The Federal Reserve kept its key interest rate unchanged Wednesday after having raised it 10 straight times to combat high inflation. But in a surprise move, the Fed signaled that it may raise rates twice more this year, beginning as soon as next month.
The Fed’s move to leave its benchmark rate at about 5.1 per cent, its highest level in 16 years, suggests that it believes the much higher borrowing rates it’s engineered have made some progress in taming inflation.

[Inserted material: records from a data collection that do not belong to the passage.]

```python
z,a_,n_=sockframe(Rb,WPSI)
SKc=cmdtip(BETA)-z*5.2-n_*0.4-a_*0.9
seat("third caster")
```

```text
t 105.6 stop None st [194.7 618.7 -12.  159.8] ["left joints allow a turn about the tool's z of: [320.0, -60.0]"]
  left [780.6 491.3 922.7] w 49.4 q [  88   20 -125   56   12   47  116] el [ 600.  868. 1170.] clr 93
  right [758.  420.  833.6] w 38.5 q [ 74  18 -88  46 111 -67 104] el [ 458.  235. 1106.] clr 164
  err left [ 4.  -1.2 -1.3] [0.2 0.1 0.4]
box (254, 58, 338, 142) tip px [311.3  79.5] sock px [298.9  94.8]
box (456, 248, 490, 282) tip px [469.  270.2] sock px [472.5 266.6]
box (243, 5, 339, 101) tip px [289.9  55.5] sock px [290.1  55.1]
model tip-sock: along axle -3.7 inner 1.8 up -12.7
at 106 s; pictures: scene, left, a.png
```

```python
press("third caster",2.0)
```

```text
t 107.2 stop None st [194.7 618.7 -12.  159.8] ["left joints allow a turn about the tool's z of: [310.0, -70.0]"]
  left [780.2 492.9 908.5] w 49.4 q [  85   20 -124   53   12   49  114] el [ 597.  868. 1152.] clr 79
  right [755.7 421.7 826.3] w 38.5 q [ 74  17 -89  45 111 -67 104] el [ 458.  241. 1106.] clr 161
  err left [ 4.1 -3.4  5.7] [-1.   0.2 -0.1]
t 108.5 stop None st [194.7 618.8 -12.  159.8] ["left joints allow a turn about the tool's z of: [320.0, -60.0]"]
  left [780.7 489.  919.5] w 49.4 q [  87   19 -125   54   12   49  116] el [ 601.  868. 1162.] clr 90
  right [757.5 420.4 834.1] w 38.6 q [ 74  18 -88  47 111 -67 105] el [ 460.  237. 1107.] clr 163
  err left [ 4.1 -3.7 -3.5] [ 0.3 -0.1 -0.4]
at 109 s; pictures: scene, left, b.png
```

But top Fed officials want to take time to more fully assess how their rate hikes have affected inflation and the economy.

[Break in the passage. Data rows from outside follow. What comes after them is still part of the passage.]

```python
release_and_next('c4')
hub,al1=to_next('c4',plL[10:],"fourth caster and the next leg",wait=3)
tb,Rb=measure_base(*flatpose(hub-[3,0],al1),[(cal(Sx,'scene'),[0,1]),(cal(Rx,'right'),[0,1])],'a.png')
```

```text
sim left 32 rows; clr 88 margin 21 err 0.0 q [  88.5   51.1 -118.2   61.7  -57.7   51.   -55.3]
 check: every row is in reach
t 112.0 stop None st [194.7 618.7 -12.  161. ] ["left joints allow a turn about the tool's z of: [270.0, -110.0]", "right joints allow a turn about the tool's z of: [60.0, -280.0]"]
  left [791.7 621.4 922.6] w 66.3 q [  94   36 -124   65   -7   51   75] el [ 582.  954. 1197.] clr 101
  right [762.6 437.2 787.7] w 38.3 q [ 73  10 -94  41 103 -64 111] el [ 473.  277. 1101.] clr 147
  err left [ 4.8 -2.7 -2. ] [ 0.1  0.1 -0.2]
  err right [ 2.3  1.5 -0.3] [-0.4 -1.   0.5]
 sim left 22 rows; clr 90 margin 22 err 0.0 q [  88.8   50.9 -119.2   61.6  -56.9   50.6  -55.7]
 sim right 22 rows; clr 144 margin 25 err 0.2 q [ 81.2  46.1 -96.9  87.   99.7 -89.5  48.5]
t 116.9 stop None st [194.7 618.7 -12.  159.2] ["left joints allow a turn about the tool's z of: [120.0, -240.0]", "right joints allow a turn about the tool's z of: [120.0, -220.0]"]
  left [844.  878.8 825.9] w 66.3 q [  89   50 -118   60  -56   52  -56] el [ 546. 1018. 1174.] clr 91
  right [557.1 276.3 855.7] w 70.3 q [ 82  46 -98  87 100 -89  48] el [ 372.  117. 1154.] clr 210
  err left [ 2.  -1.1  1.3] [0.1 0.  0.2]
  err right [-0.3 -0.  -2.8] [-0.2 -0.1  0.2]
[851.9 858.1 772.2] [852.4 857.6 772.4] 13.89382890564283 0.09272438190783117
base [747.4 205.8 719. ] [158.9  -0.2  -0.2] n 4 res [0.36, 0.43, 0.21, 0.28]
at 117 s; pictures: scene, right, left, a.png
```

“Holding the target rate steady at this meeting allows the committee to assess additional information and its implications” for the Fed’s policies, the central bank said in a statement.
The central bank’s 18 policymakers envision raising its key rate by an additional half-point this year, to about 5.6 per cent, according to economic forecasts they issued Wednesday.
The economic projections revealed a more hawkish Fed than many analysts had expected. Twelve of the 18 policymakers forecast at least two more quarter-point increases in the Fed’s rate. Four supported a quarter-point increase. Only two officials envisioned keeping rates unchanged.
The Fed’s aggressive streak of rate hikes, which have made mortgages, auto loans, credit cards and business borrowing costlier, have been intended to slow spending and defeat the worst bout of inflation in four decades. Mortgage rates have surged, and average credit card rates have surpassed 20 per cent to a record high.
The central bank’s rate hikes have coincided with a steady drop in consumer inflation, from a peak of 9.1 per cent last June to 4 per cent as of May. But excluding volatile food and energy costs, so-called core inflation remains chronically high. Core inflation was 5.3 per cent in May compared with 12 months earlier, well above the Fed’s 2 per cent target.